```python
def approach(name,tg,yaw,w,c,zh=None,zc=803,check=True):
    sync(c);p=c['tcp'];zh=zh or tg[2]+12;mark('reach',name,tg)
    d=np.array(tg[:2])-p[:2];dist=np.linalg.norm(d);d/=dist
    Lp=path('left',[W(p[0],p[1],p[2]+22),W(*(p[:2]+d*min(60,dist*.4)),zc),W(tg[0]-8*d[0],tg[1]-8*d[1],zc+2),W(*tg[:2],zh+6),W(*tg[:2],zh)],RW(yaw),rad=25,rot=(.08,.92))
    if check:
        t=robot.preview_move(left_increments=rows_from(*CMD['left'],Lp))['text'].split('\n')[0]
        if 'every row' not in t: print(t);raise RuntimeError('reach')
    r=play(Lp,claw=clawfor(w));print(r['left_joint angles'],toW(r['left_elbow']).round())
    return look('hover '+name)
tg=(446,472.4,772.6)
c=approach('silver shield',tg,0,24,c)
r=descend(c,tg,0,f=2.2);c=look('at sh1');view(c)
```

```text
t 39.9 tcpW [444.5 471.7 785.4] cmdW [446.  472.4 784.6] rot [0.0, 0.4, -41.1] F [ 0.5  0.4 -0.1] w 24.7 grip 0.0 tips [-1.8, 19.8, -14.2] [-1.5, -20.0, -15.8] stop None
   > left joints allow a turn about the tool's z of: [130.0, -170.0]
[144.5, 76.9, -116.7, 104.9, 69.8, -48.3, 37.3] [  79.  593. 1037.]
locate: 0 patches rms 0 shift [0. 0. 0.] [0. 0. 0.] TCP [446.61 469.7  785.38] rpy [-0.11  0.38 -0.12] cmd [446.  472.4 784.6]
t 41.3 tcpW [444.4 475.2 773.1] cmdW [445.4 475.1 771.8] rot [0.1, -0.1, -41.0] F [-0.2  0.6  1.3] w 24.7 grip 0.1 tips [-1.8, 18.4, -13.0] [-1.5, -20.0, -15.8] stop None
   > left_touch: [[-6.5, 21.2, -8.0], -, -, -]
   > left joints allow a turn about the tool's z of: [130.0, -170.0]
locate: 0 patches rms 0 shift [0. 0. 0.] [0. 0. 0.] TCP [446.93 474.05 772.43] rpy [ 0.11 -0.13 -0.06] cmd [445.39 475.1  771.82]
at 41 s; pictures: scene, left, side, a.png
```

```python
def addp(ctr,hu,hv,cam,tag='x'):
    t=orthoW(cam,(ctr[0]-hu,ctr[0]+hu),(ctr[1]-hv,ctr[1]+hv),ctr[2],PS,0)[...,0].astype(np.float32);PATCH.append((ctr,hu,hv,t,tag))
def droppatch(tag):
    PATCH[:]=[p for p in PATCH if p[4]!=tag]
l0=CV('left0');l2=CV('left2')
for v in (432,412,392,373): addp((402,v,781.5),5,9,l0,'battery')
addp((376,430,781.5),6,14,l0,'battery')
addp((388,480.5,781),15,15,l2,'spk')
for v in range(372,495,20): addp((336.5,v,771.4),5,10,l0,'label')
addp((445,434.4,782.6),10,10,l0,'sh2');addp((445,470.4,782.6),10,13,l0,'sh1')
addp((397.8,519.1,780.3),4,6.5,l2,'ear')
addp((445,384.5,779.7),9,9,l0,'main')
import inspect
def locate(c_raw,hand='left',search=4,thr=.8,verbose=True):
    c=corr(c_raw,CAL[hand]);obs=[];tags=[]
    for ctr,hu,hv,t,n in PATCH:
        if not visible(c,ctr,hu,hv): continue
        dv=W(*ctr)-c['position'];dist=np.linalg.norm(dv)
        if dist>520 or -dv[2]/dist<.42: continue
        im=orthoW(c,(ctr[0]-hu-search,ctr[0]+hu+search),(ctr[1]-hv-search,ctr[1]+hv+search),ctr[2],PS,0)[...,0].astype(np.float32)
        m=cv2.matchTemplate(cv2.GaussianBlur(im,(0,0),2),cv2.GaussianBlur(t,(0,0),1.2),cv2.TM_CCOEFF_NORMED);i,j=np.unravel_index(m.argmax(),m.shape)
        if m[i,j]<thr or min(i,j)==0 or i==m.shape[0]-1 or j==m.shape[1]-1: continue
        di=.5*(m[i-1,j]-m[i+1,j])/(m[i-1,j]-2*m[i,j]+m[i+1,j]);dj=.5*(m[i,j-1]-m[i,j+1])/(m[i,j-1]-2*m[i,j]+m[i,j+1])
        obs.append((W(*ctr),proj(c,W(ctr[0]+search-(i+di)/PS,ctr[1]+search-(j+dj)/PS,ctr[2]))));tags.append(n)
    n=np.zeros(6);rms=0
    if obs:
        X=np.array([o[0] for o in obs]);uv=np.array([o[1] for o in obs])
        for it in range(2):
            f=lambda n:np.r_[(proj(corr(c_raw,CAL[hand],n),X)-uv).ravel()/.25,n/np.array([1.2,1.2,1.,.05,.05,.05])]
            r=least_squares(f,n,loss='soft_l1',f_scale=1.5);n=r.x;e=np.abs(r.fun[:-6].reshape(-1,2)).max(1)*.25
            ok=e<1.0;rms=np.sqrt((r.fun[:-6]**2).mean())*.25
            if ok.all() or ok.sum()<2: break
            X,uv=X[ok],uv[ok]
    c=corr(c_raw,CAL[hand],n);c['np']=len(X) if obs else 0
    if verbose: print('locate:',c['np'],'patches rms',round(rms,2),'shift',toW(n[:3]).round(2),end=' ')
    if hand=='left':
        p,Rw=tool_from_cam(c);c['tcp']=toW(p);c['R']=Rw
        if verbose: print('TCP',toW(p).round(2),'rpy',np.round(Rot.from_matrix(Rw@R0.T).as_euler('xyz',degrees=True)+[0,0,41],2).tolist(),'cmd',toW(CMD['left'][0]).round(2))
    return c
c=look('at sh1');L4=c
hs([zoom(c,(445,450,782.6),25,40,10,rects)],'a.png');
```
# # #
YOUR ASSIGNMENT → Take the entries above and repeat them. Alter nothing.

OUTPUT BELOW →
```python
def approach(name,tg,yaw,w,c,zh=None,zc=803,check=True):
    sync(c);p=c['tcp'];zh=zh or tg[2]+12;mark('reach',name,tg)
    d=np.array(tg[:2])-p[:2];dist=np.linalg.norm(d);d/=dist
    Lp=path('left',[W(p[0],p[1],p[2]+22),W(*(p[:2]+d*min(60,dist*.4)),zc),W(tg[0]-8*d[0],tg[1]-8*d[1],zc+2),W(*tg[:2],zh+6),W(*tg[:2],zh)],RW(yaw),rad=25,rot=(.08,.92))
    if check:
        t=robot.preview_move(left_increments=rows_from(*CMD['left'],Lp))['text'].split('\n')[0]
        if 'every row' not in t: print(t);raise RuntimeError('reach')
    r=play(Lp,claw=clawfor(w));print(r['left_joint angles'],toW(r['left_elbow']).round())
    return look('hover '+name)
tg=(446,472.4,772.6)
c=approach('silver shield',tg,0,24,c)
r=descend(c,tg,0,f=2.2);c=look('at sh1');view(c)
```

```text
t 39.9 tcpW [444.5 471.7 785.4] cmdW [446.  472.4 784.6] rot [0.0, 0.4, -41.1] F [ 0.5  0.4 -0.1] w 24.7 grip 0.0 tips [-1.8, 19.8, -14.2] [-1.5, -20.0, -15.8] stop None
   > left joints allow a turn about the tool's z of: [130.0, -170.0]
[144.5, 76.9, -116.7, 104.9, 69.8, -48.3, 37.3] [  79.  593. 1037.]
locate: 0 patches rms 0 shift [0. 0. 0.] [0. 0. 0.] TCP [446.61 469.7  785.38] rpy [-0.11  0.38 -0.12] cmd [446.  472.4 784.6]
t 41.3 tcpW [444.4 475.2 773.1] cmdW [445.4 475.1 771.8] rot [0.1, -0.1, -41.0] F [-0.2  0.6  1.3] w 24.7 grip 0.1 tips [-1.8, 18.4, -13.0] [-1.5, -20.0, -15.8] stop None
   > left_touch: [[-6.5, 21.2, -8.0], -, -, -]
   > left joints allow a turn about the tool's z of: [130.0, -170.0]
locate: 0 patches rms 0 shift [0. 0. 0.] [0. 0. 0.] TCP [446.93 474.05 772.43] rpy [ 0.11 -0.13 -0.06] cmd [445.39 475.1  771.82]
at 41 s; pictures: scene, left, side, a.png
```

```python
def addp(ctr,hu,hv,cam,tag='x'):
    t=orthoW(cam,(ctr[0]-hu,ctr[0]+hu),(ctr[1]-hv,ctr[1]+hv),ctr[2],PS,0)[...,0].astype(np.float32);PATCH.append((ctr,hu,hv,t,tag))
def droppatch(tag):
    PATCH[:]=[p for p in PATCH if p[4]!=tag]
l0=CV('left0');l2=CV('left2')
for v in (432,412,392,373): addp((402,v,781.5),5,9,l0,'battery')
addp((376,430,781.5),6,14,l0,'battery')
addp((388,480.5,781),15,15,l2,'spk')
for v in range(372,495,20): addp((336.5,v,771.4),5,10,l0,'label')
addp((445,434.4,782.6),10,10,l0,'sh2');addp((445,470.4,782.6),10,13,l0,'sh1')
addp((397.8,519.1,780.3),4,6.5,l2,'ear')
addp((445,384.5,779.7),9,9,l0,'main')
import inspect
def locate(c_raw,hand='left',search=4,thr=.8,verbose=True):
    c=corr(c_raw,CAL[hand]);obs=[];tags=[]
    for ctr,hu,hv,t,n in PATCH:
        if not visible(c,ctr,hu,hv): continue
        dv=W(*ctr)-c['position'];dist=np.linalg.norm(dv)
        if dist>520 or -dv[2]/dist<.42: continue
        im=orthoW(c,(ctr[0]-hu-search,ctr[0]+hu+search),(ctr[1]-hv-search,ctr[1]+hv+search),ctr[2],PS,0)[...,0].astype(np.float32)
        m=cv2.matchTemplate(cv2.GaussianBlur(im,(0,0),2),cv2.GaussianBlur(t,(0,0),1.2),cv2.TM_CCOEFF_NORMED);i,j=np.unravel_index(m.argmax(),m.shape)
        if m[i,j]<thr or min(i,j)==0 or i==m.shape[0]-1 or j==m.shape[1]-1: continue
        di=.5*(m[i-1,j]-m[i+1,j])/(m[i-1,j]-2*m[i,j]+m[i+1,j]);dj=.5*(m[i,j-1]-m[i,j+1])/(m[i,j-1]-2*m[i,j]+m[i,j+1])
        obs.append((W(*ctr),proj(c,W(ctr[0]+search-(i+di)/PS,ctr[1]+search-(j+dj)/PS,ctr[2]))));tags.append(n)
    n=np.zeros(6);rms=0
    if obs:
        X=np.array([o[0] for o in obs]);uv=np.array([o[1] for o in obs])
        for it in range(2):
            f=lambda n:np.r_[(proj(corr(c_raw,CAL[hand],n),X)-uv).ravel()/.25,n/np.array([1.2,1.2,1.,.05,.05,.05])]
            r=least_squares(f,n,loss='soft_l1',f_scale=1.5);n=r.x;e=np.abs(r.fun[:-6].reshape(-1,2)).max(1)*.25
            ok=e<1.0;rms=np.sqrt((r.fun[:-6]**2).mean())*.25
            if ok.all() or ok.sum()<2: break
            X,uv=X[ok],uv[ok]
    c=corr(c_raw,CAL[hand],n);c['np']=len(X) if obs else 0
    if verbose: print('locate:',c['np'],'patches rms',round(rms,2),'shift',toW(n[:3]).round(2),end=' ')
    if hand=='left':
        p,Rw=tool_from_cam(c);c['tcp']=toW(p);c['R']=Rw
        if verbose: print('TCP',toW(p).round(2),'rpy',np.round(Rot.from_matrix(Rw@R0.T).as_euler('xyz',degrees=True)+[0,0,41],2).tolist(),'cmd',toW(CMD['left'][0]).round(2))
    return c
c=look('at sh1');L4=c
hs([zoom(c,(445,450,782.6),25,40,10,rects)],'a.png');
```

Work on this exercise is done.